On Fri, 2002-10-18 at 17:00, David Wagner wrote:
> Shaya Potter wrote:
> >the problem with chroot() is that they dont nest.
> That's *a* problem, but not (IMHO) the most significant problem.
> The biggest disadvantages with chroot() (as I see it) are:
> * not useable unless you're root
is this a problem from a security perspective, or a design perspective.
i.e. users should be able to chroot their processes, not to gain
security but just to be able to do things. Or also for security?
> * too coarse-grained
what exactly do you mean?
> * only protects the filesystem, but not other resources (e.g., the
yes, chroot doesn't make a jail, but chroot + other stuff can make a
jail, and chroot can give you the fs side for close to free (lost
performance that is)
> * not suitable for jailing root
b/c root can break out easily, right? to jail root you need other stuff
as I said above.
> > If however, one could provide even a single level of nesting, such
> > a chroot outside of a chroot sets the first level, and any other
> > after that sets the inner level, then even root wouldn't be able to
> > break out of the chroot (presuming it didn't bring any fd's into the
> > chroot w/ it).
> This is not quite right.

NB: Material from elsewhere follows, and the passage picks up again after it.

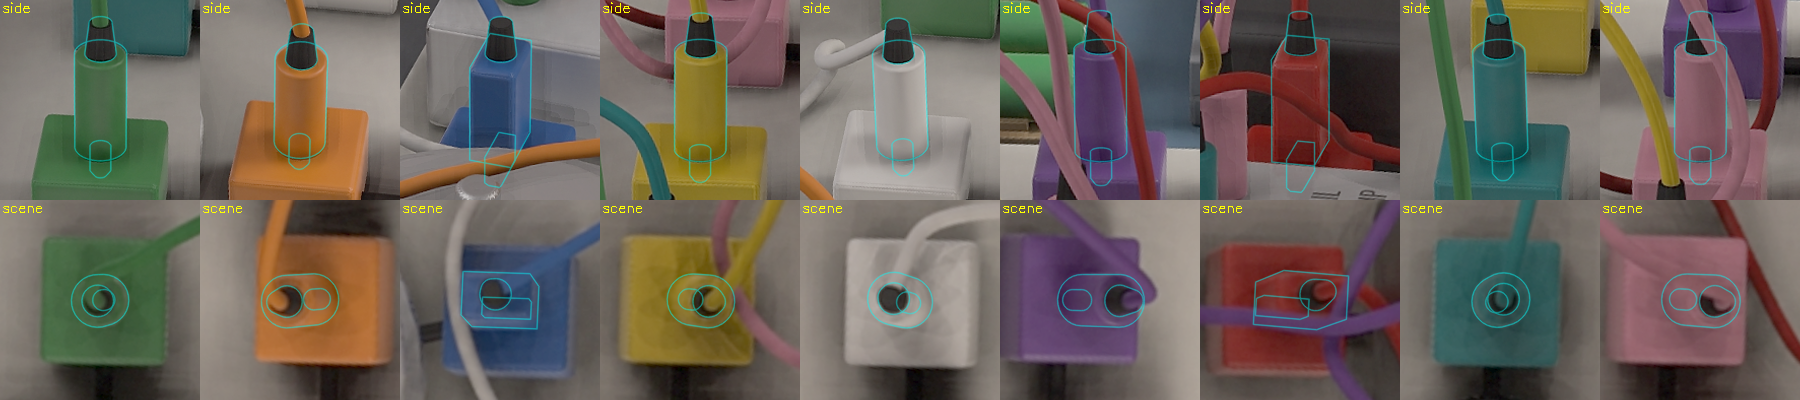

There are LOTS of other ways that root
> can break out of a chroot.
how? the class way is the fchdir, but I guess there are others, but my
brain is not seeing them right now.
> Actually, I suspect that nested chroot()s may not be needed very
> frequently, so I think a simpler approach may be simply to prevent
> a chrooted process from calling chroot() again: i.e., prevent nesting.
well, this would prevent you from using chroot w/ processes that want to
chroot (running an ftpd inside of a chroot, dont some like to chroot for
anonymous access?), I've thought about that in regards to my research
related to our zap system, and I would rather not have to do that.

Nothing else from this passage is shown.